Bankruptcy self-filing
March 2, 2011 10:52 AM   Subscribe

Filing for chapter 7 bankruptcy in Washington State. Need advice and resources on self-filing.

I'm currently unemployed and have over 20,000 in defaulted CC debt. I have no other assets besides my vehicle, which I have been on time for throughout the loan. I believe I'm eligible for Chapter 7. I'd like to get an attorney, but they're very expensive and as you might imagine money is tight right now.

Is filing yourself a reasonable thing to do?

I have a list of all creditors, account numbers, and addresses. All I have is a car loan which I've never been late on, no other assets.

Also, I understand people have strong views on the issue, but if you could please hold your comments about it for another time I would appreciate it. This is not an easy thing to go through.
posted by anonymous to Work & Money (8 answers total) 2 users marked this as a favorite
I'm sorry you're dealing with this. Have you looked into legal aid? You may be able to get an attorney working pro bono to take your case, so you'll have the best of both worlds -- legal representation and no cost to you. If you can get a mod to update with a more specific location (major metropolitan area) I'll see if I can point you to some specific resources.
posted by katemonster at 11:20 AM on March 2, 2011 [1 favorite]

Look into an attorney. They are paid for out of the settlement, generally. Just call, it can't hurt.
posted by Ironmouth at 11:23 AM on March 2, 2011

Contact an attorney. Clearly money is tight, but what a lot of them will advise you to is just stop paying the bills on which you plan to default and use that money to pay their fee. It's usually a flat couple of hundred bucks.

Filing yourself isn't going to be easy because it looks like you're trying to default on some obligations but not others, i.e. you want the credit cards to go away but you want to keep your car. The possibility of screwing that up is real, which is why hiring a lawyer is a good idea.
posted by valkyryn at 11:27 AM on March 2, 2011

Here are some basics to get you started on understanding, and from that site you can also find the bankruptcy court in your area - contact the clerk's office and ask if they have any materials for pro se debtors, some of them will give you some information, or they may just point you here.

Is there a law library near you (a law school, a courthouse with public access to a law library) where you can go and find some resources.

You can also call your state or local bar association and ask if they have some resources for you or any pro bono programs.
posted by mrs. taters at 12:03 PM on March 2, 2011

Have you visited the bankruptcy court? In my jurisdiction there is a dedicated clerk who is there to assist people who are pro se (self-represented). The pro se clerks cannot give legal advice, but they can help you with procedural questions. They may also have a list of resources for free legal assistance in your area. Good luck.
posted by messica at 12:54 PM on March 2, 2011

I did this a few years ago.

I used this book. You can do this, it's truly not all that hard to do. It's some paperwork and a lot of waiting.

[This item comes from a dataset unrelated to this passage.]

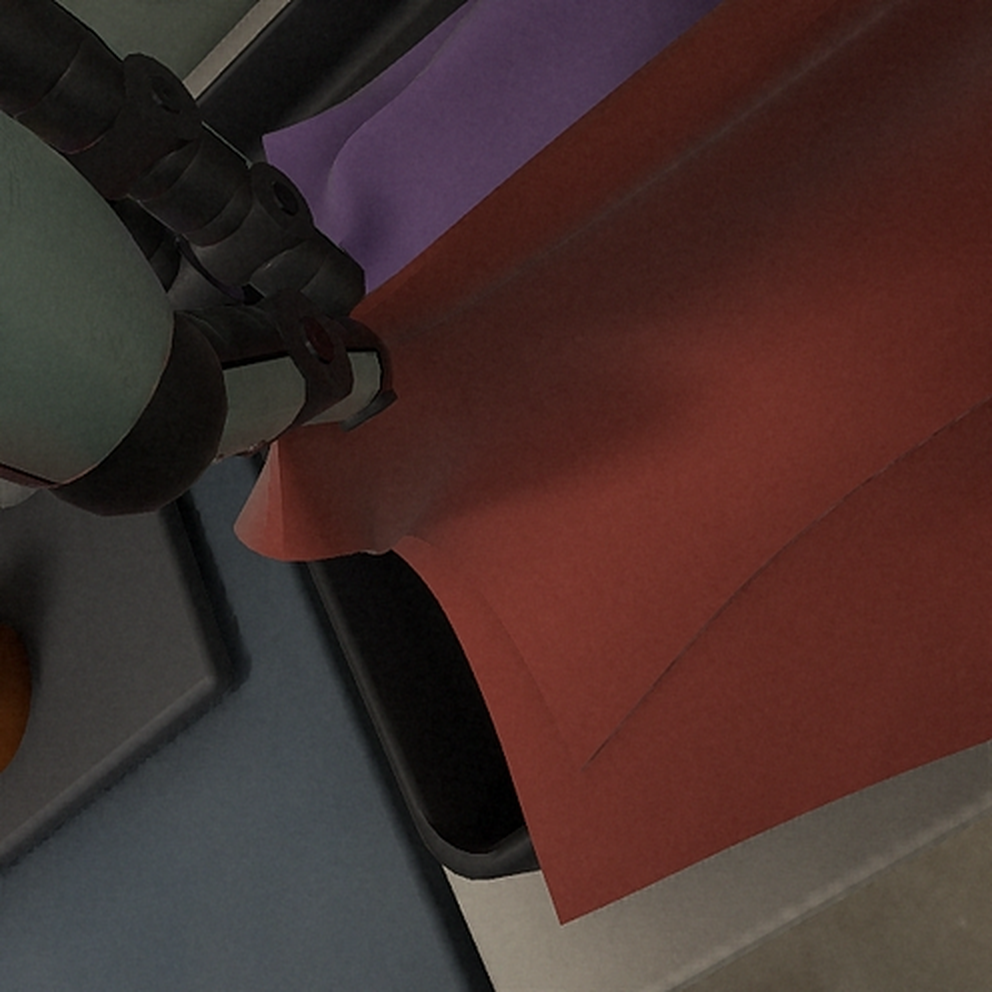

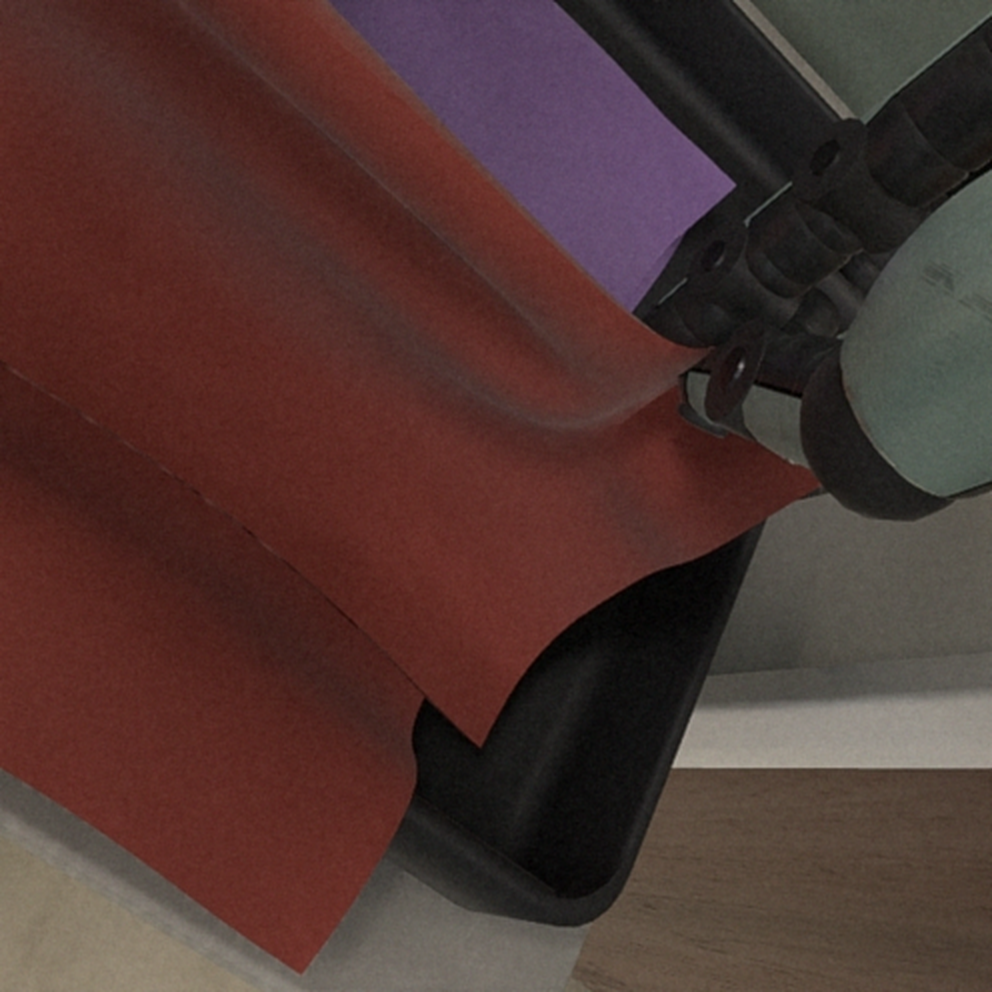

As far as keeping your vehicle, this is a process called re-affirming your loan, and most loaning companies are more than willing to allow it. You have to get the approval of the bankruptcy judge in order to re-affirm, but as long as your finances are in line, keeping your car is more than possible.

If your car is nearly paid off, it's pretty simple. If you've still got three or four years, you might consider an attorney's advice to see whether you can knock some of the loan's value down -- a lot of folks are underwater on their cars, and sometimes the underwater portion can be reduced or completely removed.

As long as you pay attention to detail and remain scrupulously honest, bankruptcy isn't that hard.
posted by dwbrant at 1:00 PM on March 2, 2011

Bankruptcy is generally easiest and simplest when there are not a lot of assets in the case to be fought for/over by creditors. Since you don't have much by way of assets, this bodes well for your plans to file pro per. However, since you do want to protect the car, I would be super careful in making sure I had done my research and dotted my i's and crossed my t's when re-affirming the car loan. This, again, will be easier if the resale value of the car is low.

Finally, regarding your concern about peoples' "comments about it," I would advise you to tell anyone giving you shit about filing a bankruptcy to fuck right off. The right to bankruptcy was included in the Constitution by some of the country's founders as a mean for recycling human capital and ensuring that getting in to debt is not a life sentence. You are not shirking any responsibility by considering filing; you're just exercising one of your legal rights, and no one has any grounds to make you feel the least bit bad about it.
posted by Aizkolari at 4:40 AM on March 3, 2011

See an attorney. They can stop creditors from attempting to collect by filing a motion. This will give you a bit of breathing room. Once your case is adjudicated the attorney's fee is added to amount you owe the court.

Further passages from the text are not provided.